ŞİÖ örgütü içinde yer alan Çin, Sincan, Tibet ve Tayvan'a yönelik sorunları ve ABD ile yoğun ekonomik ilişkilerini dikkate alarak temkinli davrandı. Türkiye'nin de Rusya ile yoğun ekonomik ilişkileri mevcut… 2008'in ilk yarısı itibariyle Rusya, Türkiye'nin en büyük ticaret partnerlerinden biri konumunda… Rusya'ya yılın ilk altı ayında 3.4 milyar Dolarlık ihracat yapan Türkiye, geçen yılın tamamında da 4.7 milyar Dolarlık mal sattı. İthalat tarafında ise ilk altı ayda 16.5 milyar Dolarlık ithalat rakamıyla Rusya, Türkiye'nin en fazla ithalat yaptığı ülkeler sıralamasında yüzde 15.6'lık payla birinci sırada yer aldı.

ŞİÖ içinde yer almalarına rağmen Çin Rusya'ya temkinli yaklaşırken Türkiye maddi-manevi çıkarlarını feda edemez. Üstelik kaybettiklerini karşılayacak bir muhatap yokken.

1936 yılında imzalanan Montrö Boğazlar Sözleşmesi Türkiye'nin talebi üzerine imzalanmıştır. Ancak I. Dünya Savaşı sırasında Boğazlarda yaşananların yaklaşan II. Dünya Savaşı sırasında da yaşanmaması için bu anlaşmaya herkes tarafından sıcak bakılmıştır.

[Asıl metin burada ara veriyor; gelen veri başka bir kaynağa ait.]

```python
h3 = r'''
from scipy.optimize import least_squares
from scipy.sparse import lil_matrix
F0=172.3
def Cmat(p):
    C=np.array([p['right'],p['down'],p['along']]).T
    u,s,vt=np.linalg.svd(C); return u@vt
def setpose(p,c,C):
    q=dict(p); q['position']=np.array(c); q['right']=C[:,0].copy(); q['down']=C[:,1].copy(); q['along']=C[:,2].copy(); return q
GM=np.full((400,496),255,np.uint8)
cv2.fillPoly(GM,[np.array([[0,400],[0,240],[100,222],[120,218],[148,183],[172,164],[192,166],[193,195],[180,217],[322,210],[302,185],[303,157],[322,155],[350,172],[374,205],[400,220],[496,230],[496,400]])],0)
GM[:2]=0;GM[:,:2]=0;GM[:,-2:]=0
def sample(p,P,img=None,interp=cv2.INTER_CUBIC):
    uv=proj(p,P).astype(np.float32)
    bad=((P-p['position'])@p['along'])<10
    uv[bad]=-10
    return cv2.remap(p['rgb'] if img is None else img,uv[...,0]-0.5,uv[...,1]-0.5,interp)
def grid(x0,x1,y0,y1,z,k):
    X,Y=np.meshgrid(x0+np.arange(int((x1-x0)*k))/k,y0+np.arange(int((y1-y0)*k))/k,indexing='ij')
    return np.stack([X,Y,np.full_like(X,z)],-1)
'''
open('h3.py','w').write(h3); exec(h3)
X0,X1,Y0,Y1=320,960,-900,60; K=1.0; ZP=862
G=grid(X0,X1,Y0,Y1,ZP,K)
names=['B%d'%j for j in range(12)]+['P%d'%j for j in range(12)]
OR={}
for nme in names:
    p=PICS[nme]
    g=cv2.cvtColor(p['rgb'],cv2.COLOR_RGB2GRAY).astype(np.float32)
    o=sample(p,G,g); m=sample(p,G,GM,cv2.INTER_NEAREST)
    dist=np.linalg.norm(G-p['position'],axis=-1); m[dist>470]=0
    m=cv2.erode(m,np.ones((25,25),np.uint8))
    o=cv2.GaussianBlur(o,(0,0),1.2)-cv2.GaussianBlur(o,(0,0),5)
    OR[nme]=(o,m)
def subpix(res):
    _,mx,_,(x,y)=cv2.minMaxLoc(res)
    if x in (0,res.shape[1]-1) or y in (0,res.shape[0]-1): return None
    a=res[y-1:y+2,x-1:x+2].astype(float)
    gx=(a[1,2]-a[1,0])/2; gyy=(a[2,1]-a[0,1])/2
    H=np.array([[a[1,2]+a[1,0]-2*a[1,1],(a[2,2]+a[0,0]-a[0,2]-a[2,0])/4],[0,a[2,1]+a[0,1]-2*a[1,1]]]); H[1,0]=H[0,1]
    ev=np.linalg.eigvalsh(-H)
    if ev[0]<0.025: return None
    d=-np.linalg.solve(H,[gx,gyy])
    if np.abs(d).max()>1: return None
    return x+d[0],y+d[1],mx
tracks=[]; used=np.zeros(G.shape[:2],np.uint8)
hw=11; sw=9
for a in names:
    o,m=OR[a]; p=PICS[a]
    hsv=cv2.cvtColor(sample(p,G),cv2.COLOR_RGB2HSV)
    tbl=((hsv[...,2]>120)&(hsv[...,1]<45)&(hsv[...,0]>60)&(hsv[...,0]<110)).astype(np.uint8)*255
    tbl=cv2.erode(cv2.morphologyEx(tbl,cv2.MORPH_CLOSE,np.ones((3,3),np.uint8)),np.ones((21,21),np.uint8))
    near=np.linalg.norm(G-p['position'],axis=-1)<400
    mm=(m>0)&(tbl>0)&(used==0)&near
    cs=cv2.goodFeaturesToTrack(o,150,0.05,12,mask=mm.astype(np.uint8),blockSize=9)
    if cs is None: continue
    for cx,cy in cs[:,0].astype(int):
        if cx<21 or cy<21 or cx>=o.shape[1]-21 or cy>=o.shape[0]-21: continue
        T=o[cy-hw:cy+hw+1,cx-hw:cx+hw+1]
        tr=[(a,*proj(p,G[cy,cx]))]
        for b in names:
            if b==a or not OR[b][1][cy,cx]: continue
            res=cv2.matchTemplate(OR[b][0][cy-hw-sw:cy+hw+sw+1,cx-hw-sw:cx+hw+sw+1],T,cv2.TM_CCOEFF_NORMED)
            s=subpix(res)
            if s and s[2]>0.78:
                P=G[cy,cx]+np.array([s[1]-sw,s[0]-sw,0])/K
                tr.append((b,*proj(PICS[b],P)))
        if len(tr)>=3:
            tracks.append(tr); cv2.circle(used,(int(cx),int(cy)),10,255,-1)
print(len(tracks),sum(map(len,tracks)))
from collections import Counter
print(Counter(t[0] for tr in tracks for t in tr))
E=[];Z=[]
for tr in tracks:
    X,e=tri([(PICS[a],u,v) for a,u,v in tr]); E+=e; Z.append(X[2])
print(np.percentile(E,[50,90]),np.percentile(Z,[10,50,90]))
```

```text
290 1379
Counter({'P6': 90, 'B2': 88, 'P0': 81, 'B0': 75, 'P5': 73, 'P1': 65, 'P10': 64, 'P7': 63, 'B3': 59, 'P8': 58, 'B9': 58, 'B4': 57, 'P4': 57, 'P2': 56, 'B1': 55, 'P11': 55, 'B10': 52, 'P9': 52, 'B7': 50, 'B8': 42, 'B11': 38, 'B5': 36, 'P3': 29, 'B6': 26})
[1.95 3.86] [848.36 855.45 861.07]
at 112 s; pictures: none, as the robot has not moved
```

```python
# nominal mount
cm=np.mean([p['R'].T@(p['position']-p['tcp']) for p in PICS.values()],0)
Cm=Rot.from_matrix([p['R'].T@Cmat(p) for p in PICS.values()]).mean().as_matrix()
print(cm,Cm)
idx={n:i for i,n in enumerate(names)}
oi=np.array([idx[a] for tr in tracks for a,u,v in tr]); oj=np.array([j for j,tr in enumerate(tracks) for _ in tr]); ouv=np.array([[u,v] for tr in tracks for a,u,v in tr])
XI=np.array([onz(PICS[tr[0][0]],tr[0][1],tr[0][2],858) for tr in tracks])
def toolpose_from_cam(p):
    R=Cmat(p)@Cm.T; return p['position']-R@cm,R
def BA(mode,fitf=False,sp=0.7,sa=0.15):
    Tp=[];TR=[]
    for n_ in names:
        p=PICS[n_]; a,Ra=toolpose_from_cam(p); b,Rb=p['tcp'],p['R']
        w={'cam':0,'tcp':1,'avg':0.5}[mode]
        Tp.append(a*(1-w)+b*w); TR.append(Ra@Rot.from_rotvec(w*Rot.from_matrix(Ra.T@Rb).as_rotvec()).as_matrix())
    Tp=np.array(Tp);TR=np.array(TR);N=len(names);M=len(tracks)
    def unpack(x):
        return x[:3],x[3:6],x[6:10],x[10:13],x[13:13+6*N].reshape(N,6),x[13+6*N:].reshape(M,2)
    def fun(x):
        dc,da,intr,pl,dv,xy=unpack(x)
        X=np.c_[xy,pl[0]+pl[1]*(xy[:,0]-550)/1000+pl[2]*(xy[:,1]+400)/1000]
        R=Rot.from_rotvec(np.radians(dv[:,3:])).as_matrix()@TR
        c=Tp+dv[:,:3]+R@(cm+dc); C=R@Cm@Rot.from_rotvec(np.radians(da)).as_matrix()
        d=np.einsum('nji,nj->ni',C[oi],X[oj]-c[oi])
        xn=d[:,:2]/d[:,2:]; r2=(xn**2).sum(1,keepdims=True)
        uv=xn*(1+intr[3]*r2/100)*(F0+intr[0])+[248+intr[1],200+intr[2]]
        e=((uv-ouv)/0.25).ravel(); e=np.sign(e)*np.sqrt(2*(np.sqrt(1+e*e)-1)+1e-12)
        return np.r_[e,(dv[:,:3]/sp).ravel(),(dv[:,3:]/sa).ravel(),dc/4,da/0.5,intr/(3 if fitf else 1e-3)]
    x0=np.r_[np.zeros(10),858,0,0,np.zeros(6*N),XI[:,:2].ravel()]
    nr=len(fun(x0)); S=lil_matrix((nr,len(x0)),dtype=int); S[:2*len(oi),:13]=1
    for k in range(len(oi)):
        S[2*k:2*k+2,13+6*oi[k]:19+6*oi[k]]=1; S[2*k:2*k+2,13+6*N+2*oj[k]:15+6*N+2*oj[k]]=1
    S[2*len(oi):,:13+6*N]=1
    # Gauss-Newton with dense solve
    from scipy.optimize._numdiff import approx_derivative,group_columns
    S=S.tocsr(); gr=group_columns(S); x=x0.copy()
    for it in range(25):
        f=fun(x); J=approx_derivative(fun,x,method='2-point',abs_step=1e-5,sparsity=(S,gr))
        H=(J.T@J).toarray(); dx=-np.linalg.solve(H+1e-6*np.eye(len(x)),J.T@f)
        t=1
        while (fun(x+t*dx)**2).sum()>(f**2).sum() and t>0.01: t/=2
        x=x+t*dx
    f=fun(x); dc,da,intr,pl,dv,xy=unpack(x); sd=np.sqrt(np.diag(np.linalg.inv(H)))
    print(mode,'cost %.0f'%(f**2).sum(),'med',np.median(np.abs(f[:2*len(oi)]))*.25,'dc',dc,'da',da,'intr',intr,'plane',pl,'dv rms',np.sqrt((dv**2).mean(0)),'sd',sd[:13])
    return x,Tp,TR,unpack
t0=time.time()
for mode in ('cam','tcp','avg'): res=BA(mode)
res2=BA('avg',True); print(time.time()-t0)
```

ABD'nin veya başka bir ülkenin Montrö'yü zorlamasına veya delmesine izin verilmemelidir. Bu konu Karadeniz'deki barış ve güvenliği sağlayabileceği gibi küresel barış ve güvenliği de sağlayacaktır. Hocayı burada bir kere daha rahmetle anıyorum. Malum hikaye hocanın sakalından fare geçmiş. Hoca çok sinirlenmiş. Etraftakiler hoca ne var bunda bu kadar sinirlenecek demişler. Hoca da "yol bellerler" demiş.